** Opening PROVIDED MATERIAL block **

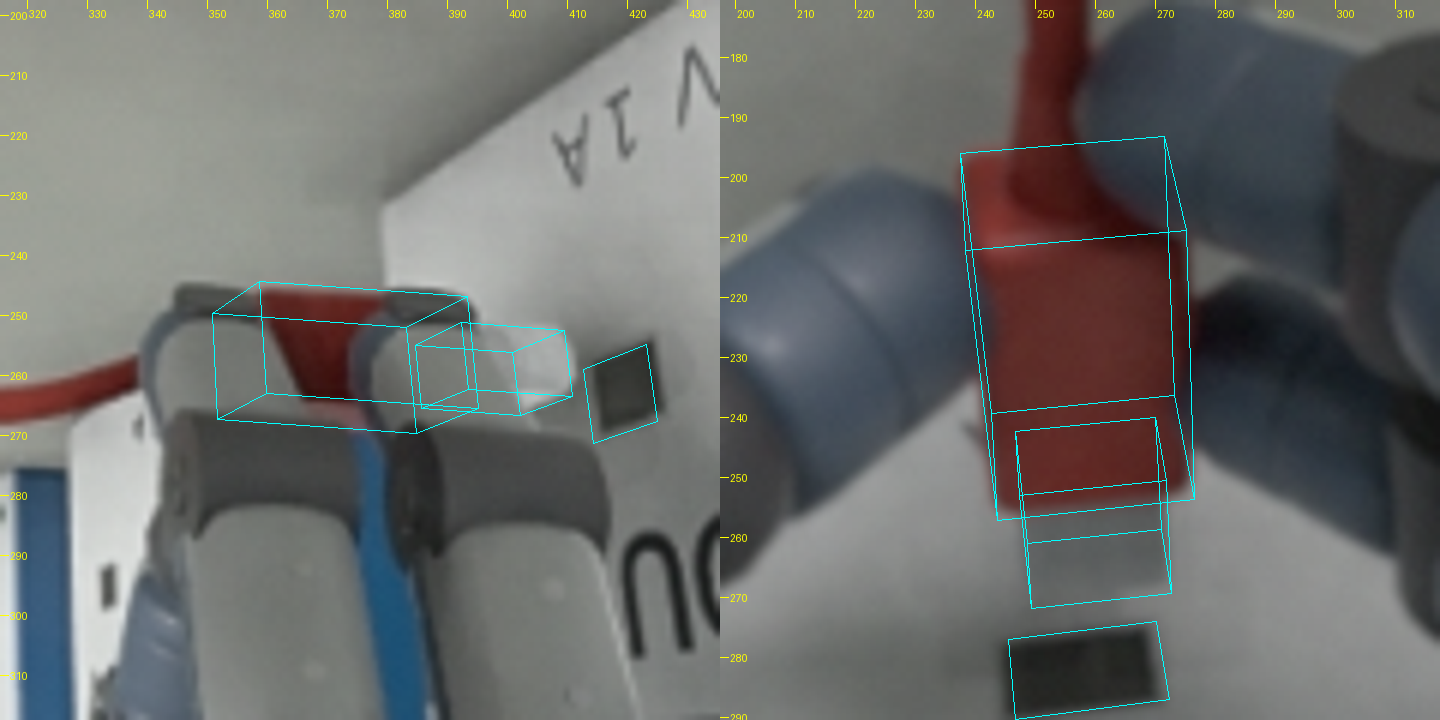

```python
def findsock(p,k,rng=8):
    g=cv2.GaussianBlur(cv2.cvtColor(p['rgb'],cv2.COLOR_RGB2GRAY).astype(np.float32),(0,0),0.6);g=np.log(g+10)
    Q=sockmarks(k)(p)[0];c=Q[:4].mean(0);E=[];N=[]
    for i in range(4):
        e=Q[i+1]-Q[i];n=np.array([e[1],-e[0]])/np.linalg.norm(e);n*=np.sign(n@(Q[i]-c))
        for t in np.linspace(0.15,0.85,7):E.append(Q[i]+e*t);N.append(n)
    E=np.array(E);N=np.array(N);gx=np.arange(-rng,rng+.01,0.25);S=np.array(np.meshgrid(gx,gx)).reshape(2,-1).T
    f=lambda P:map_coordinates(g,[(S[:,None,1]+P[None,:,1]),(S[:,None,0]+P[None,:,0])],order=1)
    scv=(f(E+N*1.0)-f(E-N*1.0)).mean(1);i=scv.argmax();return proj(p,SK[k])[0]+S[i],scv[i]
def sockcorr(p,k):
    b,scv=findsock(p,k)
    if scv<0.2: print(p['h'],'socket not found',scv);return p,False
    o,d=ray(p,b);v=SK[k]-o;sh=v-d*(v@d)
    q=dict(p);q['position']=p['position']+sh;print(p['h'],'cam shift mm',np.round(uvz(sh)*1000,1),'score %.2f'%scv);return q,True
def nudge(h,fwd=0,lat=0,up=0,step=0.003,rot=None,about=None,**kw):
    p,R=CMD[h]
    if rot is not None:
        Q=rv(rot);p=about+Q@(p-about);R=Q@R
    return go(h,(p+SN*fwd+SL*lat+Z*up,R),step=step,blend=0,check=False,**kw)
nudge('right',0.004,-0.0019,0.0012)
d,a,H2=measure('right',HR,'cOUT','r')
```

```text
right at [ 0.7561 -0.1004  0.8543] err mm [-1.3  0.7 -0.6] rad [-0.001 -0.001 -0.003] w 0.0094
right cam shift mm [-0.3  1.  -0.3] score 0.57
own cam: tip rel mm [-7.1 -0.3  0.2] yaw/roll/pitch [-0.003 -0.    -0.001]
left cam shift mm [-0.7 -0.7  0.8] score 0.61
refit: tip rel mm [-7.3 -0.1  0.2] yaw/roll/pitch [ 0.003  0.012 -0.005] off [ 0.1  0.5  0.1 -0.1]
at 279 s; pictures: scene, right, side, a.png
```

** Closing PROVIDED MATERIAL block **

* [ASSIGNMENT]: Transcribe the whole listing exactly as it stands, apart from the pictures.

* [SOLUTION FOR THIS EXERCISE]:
```python
def findsock(p,k,rng=8):
    g=cv2.GaussianBlur(cv2.cvtColor(p['rgb'],cv2.COLOR_RGB2GRAY).astype(np.float32),(0,0),0.6);g=np.log(g+10)
    Q=sockmarks(k)(p)[0];c=Q[:4].mean(0);E=[];N=[]
    for i in range(4):
        e=Q[i+1]-Q[i];n=np.array([e[1],-e[0]])/np.linalg.norm(e);n*=np.sign(n@(Q[i]-c))
        for t in np.linspace(0.15,0.85,7):E.append(Q[i]+e*t);N.append(n)
    E=np.array(E);N=np.array(N);gx=np.arange(-rng,rng+.01,0.25);S=np.array(np.meshgrid(gx,gx)).reshape(2,-1).T
    f=lambda P:map_coordinates(g,[(S[:,None,1]+P[None,:,1]),(S[:,None,0]+P[None,:,0])],order=1)
    scv=(f(E+N*1.0)-f(E-N*1.0)).mean(1);i=scv.argmax();return proj(p,SK[k])[0]+S[i],scv[i]
def sockcorr(p,k):
    b,scv=findsock(p,k)
    if scv<0.2: print(p['h'],'socket not found',scv);return p,False
    o,d=ray(p,b);v=SK[k]-o;sh=v-d*(v@d)
    q=dict(p);q['position']=p['position']+sh;print(p['h'],'cam shift mm',np.round(uvz(sh)*1000,1),'score %.2f'%scv);return q,True
def nudge(h,fwd=0,lat=0,up=0,step=0.003,rot=None,about=None,**kw):
    p,R=CMD[h]
    if rot is not None:
        Q=rv(rot);p=about+Q@(p-about);R=Q@R
    return go(h,(p+SN*fwd+SL*lat+Z*up,R),step=step,blend=0,check=False,**kw)
nudge('right',0.004,-0.0019,0.0012)
d,a,H2=measure('right',HR,'cOUT','r')
```

```text
right at [ 0.7561 -0.1004  0.8543] err mm [-1.3  0.7 -0.6] rad [-0.001 -0.001 -0.003] w 0.0094
right cam shift mm [-0.3  1.  -0.3] score 0.57
own cam: tip rel mm [-7.1 -0.3  0.2] yaw/roll/pitch [-0.003 -0.    -0.001]
left cam shift mm [-0.7 -0.7  0.8] score 0.61
refit: tip rel mm [-7.3 -0.1  0.2] yaw/roll/pitch [ 0.003  0.012 -0.005] off [ 0.1  0.5  0.1 -0.1]
at 279 s; pictures: scene, right, side, a.png
```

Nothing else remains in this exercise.